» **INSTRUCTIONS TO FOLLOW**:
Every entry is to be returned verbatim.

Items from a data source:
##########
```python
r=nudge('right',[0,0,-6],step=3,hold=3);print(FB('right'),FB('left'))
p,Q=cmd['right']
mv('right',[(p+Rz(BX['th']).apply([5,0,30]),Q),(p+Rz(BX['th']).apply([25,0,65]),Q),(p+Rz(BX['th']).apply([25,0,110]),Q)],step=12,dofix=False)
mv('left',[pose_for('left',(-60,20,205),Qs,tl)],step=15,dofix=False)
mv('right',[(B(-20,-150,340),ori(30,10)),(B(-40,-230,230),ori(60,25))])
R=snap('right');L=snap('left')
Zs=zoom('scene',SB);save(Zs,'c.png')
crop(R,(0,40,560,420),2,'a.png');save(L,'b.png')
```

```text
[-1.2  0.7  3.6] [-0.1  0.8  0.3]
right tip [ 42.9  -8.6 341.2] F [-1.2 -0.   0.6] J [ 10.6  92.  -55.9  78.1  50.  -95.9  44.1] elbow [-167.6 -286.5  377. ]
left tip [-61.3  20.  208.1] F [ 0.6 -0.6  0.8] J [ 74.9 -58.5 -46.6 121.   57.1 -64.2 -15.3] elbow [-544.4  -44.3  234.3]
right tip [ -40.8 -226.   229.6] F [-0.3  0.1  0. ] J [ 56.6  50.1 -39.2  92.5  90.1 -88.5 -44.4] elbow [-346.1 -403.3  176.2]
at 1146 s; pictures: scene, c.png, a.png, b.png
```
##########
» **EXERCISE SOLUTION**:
```python
r=nudge('right',[0,0,-6],step=3,hold=3);print(FB('right'),FB('left'))
p,Q=cmd['right']
mv('right',[(p+Rz(BX['th']).apply([5,0,30]),Q),(p+Rz(BX['th']).apply([25,0,65]),Q),(p+Rz(BX['th']).apply([25,0,110]),Q)],step=12,dofix=False)
mv('left',[pose_for('left',(-60,20,205),Qs,tl)],step=15,dofix=False)
mv('right',[(B(-20,-150,340),ori(30,10)),(B(-40,-230,230),ori(60,25))])
R=snap('right');L=snap('left')
Zs=zoom('scene',SB);save(Zs,'c.png')
crop(R,(0,40,560,420),2,'a.png');save(L,'b.png')
```

```text
[-1.2  0.7  3.6] [-0.1  0.8  0.3]
right tip [ 42.9  -8.6 341.2] F [-1.2 -0.   0.6] J [ 10.6  92.  -55.9  78.1  50.  -95.9  44.1] elbow [-167.6 -286.5  377. ]
left tip [-61.3  20.  208.1] F [ 0.6 -0.6  0.8] J [ 74.9 -58.5 -46.6 121.   57.1 -64.2 -15.3] elbow [-544.4  -44.3  234.3]
right tip [ -40.8 -226.   229.6] F [-0.3  0.1  0. ] J [ 56.6  50.1 -39.2  92.5  90.1 -88.5 -44.4] elbow [-346.1 -403.3  176.2]
at 1146 s; pictures: scene, c.png, a.png, b.png
```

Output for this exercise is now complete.